First You Must Change Your Mind

First You Must Change Your Mind

It’s been a difficult couple of days. If there was however a silver lining, it was that more and more of us shared our honest truth. We must continue on this trajectory of telling the truth, most especially to ourselves and within our own community.

And so I have personally renewed my commitment to tell the truth on this platform, even if it’s uncomfortable sometimes, for both you and me.

So let me share a simple truth today. You need to change your mind about what you consider beautiful IF you want yours or your child’s hair to thrive.

Nothing will change until you literary change your mind about the aesthetics of what you consider to be beautiful, pretty, neat, acceptable or presentable - And let’s be honest, historically, this has not always included the Afro-textured hair in its raw and organic form.

If you are a mum who can only see the beauty in the aesthetics of picture 1, then nothing about the health of your child’s hair will change, not until you can begin to appreciate the beauty of picture 2. Do you why? because you have to be able to live with picture 2 more than picture 1 for our hair to really thrive. Our hair is never loyal to those who hide it away whatever the reason.

And if you think our hair is not intertwined with racism, a murky history of policing its beauty, degradation and the aesthetics of white supremacy then we need another conversation, but not today.

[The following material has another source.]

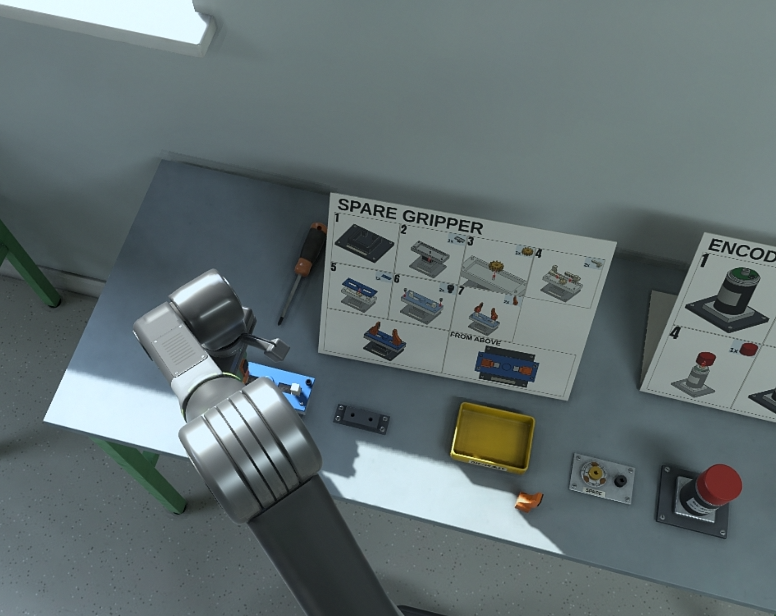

Today I must tell you, the world isn’t all of a sudden going to embrace picture 2, or celebrate it, or represent it fairly. The world will not change its mind quickly, maybe not in my lifetime. If you want your child to be comfortable in their full skin, you must celebrate picture 2. And you must do it consistently, not the on the odd occasion.

This is where it becomes uncomfortable. The choice you are shirking from. The choice I made. You can choose to continuously stifle your child’s hair in the aesthetics of picture 1 or you can slowly move towards embracing the aesthetics of picture 2. It’s a choice, one which often means you have to change your mind about what we have been consciously and unconsciously fed. To paraphrase a great teacher I was listening to this week ‘you have to change your default’ The default that tells us that silky and smooth is superior. Actually scrap that, we no longer use the language of ‘superiority’. That’s too bait. Our default has evolved in how covertly it discriminates. Instead, we use the language of manageability, presentable, easier, less stress, less expensive, less time consuming. The default feeds us everything that stops us from confronting the real issue - our own faulty lens.

You cannot advance if you are not prepared to question your default. Some people continue to lament that no hair products work! no regiment works! their hair is not growing! when in actual fact, the problem is with their default.

You have to decide that you don’t care what the world thinks about your child’s hair. oh and by the world I mean your mum, your mother in law, your sisters, your closest friends.It is not going to be easy when they have their secret interventions about how unkempt your child looks. When they randomly send a braider to your house. When your child goes to your sister’s for the weekend and tada!!! her hair had been done upon you picking her up to fit the aesthetics closer to picture 1.

You are going to have to embrace the frizz, the shrinkage, the lack of shine or is it sheen - you have to decide to see its beauty through every negative connotation. And at times it will hurt. But until you change your mind, until you change your default, until your lens warms to the marvellous image of picture 2 , until then, your hair or your child’s hair cannot and will not thrive.